A solidão do abandono dói muito mais que a solidão de estar sozinho

Essa semana, retornando de viagem, assisti a um filme que me marcou profundamente. “Mary Shelley”, longa estrelado por Elle Fanning, conta a história da escritora britânica que dá título ao filme, autora do clássico Frankenstein. A cinebiografia, da cineasta saudita Haifaa Al-Mansour, retrata a trajetória de Mary Shelley até o momento em que ela publica sua obra prima: “Frankenstein ou O Prometeu Moderno”, atribuindo voz, corpo e alma à dor e ao abandono que ela mesma sentia.
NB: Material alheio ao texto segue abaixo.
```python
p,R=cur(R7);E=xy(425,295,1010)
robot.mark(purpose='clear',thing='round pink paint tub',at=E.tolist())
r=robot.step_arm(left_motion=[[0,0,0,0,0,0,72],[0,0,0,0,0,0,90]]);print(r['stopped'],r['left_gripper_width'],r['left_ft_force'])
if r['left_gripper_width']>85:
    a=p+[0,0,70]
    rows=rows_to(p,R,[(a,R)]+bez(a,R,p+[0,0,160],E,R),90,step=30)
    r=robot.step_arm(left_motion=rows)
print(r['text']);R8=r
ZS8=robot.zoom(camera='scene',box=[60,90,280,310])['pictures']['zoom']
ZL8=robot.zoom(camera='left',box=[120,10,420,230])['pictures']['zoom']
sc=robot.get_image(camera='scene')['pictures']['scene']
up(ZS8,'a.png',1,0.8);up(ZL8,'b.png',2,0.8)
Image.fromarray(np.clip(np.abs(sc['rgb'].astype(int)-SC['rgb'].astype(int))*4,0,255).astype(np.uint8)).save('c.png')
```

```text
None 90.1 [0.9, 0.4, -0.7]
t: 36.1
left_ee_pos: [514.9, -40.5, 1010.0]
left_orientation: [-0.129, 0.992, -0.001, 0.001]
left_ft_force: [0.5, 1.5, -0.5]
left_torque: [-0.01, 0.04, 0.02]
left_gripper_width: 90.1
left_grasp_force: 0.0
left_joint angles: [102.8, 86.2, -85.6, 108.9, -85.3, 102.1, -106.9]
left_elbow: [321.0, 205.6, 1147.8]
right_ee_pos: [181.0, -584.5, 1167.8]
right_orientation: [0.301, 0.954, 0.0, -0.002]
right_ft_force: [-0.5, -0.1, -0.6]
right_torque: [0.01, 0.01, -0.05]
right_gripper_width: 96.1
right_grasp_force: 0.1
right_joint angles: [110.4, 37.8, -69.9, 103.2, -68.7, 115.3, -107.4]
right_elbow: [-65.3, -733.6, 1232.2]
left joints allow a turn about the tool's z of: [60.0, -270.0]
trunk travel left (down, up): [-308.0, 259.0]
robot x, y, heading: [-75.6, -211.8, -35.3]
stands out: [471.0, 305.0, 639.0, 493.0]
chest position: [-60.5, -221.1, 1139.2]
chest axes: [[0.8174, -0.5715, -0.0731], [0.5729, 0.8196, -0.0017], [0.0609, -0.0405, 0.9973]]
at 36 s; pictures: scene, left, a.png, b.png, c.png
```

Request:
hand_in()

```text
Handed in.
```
Para criar Frankenstein, Mary precisou vivenciar a desesperada solidão que define a criatura. Ela precisou conhecer profundamente a dor do abandono, da rejeição, e toda solidão dilacerante que acompanha a perda e o desprezo. Num dos trechos do filme, o poeta Percy Shelley, seu marido, diz a ela: “Nunca lhe prometi uma vida sem sofrimento, mas subestimei a sua melancolia”. E ela lhe responde: “Se eu não tivesse aprendido a lutar através da angustia, não teria encontrado essa voz novamente”. Pois foi através de toda dor e sofrimento vividos por Mary que Frankenstein ganhou vida e veracidade. Foi através da angústia de Mary que nasceu essa história que retrata a necessidade humana por união.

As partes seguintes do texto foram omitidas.